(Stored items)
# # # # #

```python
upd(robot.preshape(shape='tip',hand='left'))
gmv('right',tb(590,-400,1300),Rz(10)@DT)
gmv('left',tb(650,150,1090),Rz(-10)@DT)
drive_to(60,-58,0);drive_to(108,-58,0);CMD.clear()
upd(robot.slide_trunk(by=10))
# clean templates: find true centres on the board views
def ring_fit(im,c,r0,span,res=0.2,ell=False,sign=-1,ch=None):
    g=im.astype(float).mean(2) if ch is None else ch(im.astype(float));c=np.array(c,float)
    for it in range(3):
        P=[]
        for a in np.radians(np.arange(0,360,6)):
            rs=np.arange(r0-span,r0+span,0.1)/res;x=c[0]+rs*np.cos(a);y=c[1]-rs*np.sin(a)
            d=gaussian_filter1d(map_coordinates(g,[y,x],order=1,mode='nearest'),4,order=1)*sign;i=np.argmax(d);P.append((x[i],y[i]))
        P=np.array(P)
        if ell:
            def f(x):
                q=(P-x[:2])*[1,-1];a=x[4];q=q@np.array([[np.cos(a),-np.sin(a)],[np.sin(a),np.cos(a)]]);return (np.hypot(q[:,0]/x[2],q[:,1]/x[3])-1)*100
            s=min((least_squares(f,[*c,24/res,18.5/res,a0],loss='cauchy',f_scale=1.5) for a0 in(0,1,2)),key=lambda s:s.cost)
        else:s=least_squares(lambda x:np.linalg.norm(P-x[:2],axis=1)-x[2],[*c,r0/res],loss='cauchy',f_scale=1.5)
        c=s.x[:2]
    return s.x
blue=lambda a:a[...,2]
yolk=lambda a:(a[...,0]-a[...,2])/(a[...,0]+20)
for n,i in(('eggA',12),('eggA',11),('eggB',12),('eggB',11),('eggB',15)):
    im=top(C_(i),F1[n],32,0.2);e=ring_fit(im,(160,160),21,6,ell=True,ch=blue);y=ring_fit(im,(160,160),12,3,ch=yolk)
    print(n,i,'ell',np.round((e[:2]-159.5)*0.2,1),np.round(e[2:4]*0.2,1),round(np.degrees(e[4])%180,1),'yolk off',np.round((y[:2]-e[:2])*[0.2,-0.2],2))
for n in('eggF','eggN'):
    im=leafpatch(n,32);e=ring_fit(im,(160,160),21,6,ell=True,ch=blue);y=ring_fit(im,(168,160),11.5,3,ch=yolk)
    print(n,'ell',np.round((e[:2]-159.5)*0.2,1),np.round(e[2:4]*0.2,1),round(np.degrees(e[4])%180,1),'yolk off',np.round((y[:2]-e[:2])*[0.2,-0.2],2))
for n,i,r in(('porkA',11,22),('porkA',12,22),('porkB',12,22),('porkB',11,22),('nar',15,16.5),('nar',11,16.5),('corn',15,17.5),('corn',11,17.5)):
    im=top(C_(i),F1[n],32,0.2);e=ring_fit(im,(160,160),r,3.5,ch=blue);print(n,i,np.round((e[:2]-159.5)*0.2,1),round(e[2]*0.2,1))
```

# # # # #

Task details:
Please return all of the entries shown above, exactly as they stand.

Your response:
```python
upd(robot.preshape(shape='tip',hand='left'))
gmv('right',tb(590,-400,1300),Rz(10)@DT)
gmv('left',tb(650,150,1090),Rz(-10)@DT)
drive_to(60,-58,0);drive_to(108,-58,0);CMD.clear()
upd(robot.slide_trunk(by=10))
# clean templates: find true centres on the board views
def ring_fit(im,c,r0,span,res=0.2,ell=False,sign=-1,ch=None):
    g=im.astype(float).mean(2) if ch is None else ch(im.astype(float));c=np.array(c,float)
    for it in range(3):
        P=[]
        for a in np.radians(np.arange(0,360,6)):
            rs=np.arange(r0-span,r0+span,0.1)/res;x=c[0]+rs*np.cos(a);y=c[1]-rs*np.sin(a)
            d=gaussian_filter1d(map_coordinates(g,[y,x],order=1,mode='nearest'),4,order=1)*sign;i=np.argmax(d);P.append((x[i],y[i]))
        P=np.array(P)
        if ell:
            def f(x):
                q=(P-x[:2])*[1,-1];a=x[4];q=q@np.array([[np.cos(a),-np.sin(a)],[np.sin(a),np.cos(a)]]);return (np.hypot(q[:,0]/x[2],q[:,1]/x[3])-1)*100
            s=min((least_squares(f,[*c,24/res,18.5/res,a0],loss='cauchy',f_scale=1.5) for a0 in(0,1,2)),key=lambda s:s.cost)
        else:s=least_squares(lambda x:np.linalg.norm(P-x[:2],axis=1)-x[2],[*c,r0/res],loss='cauchy',f_scale=1.5)
        c=s.x[:2]
    return s.x
blue=lambda a:a[...,2]
yolk=lambda a:(a[...,0]-a[...,2])/(a[...,0]+20)
for n,i in(('eggA',12),('eggA',11),('eggB',12),('eggB',11),('eggB',15)):
    im=top(C_(i),F1[n],32,0.2);e=ring_fit(im,(160,160),21,6,ell=True,ch=blue);y=ring_fit(im,(160,160),12,3,ch=yolk)
    print(n,i,'ell',np.round((e[:2]-159.5)*0.2,1),np.round(e[2:4]*0.2,1),round(np.degrees(e[4])%180,1),'yolk off',np.round((y[:2]-e[:2])*[0.2,-0.2],2))
for n in('eggF','eggN'):
    im=leafpatch(n,32);e=ring_fit(im,(160,160),21,6,ell=True,ch=blue);y=ring_fit(im,(168,160),11.5,3,ch=yolk)
    print(n,'ell',np.round((e[:2]-159.5)*0.2,1),np.round(e[2:4]*0.2,1),round(np.degrees(e[4])%180,1),'yolk off',np.round((y[:2]-e[:2])*[0.2,-0.2],2))
for n,i,r in(('porkA',11,22),('porkA',12,22),('porkB',12,22),('porkB',11,22),('nar',15,16.5),('nar',11,16.5),('corn',15,17.5),('corn',11,17.5)):
    im=top(C_(i),F1[n],32,0.2);e=ring_fit(im,(160,160),r,3.5,ch=blue);print(n,i,np.round((e[:2]-159.5)*0.2,1),round(e[2]*0.2,1))
```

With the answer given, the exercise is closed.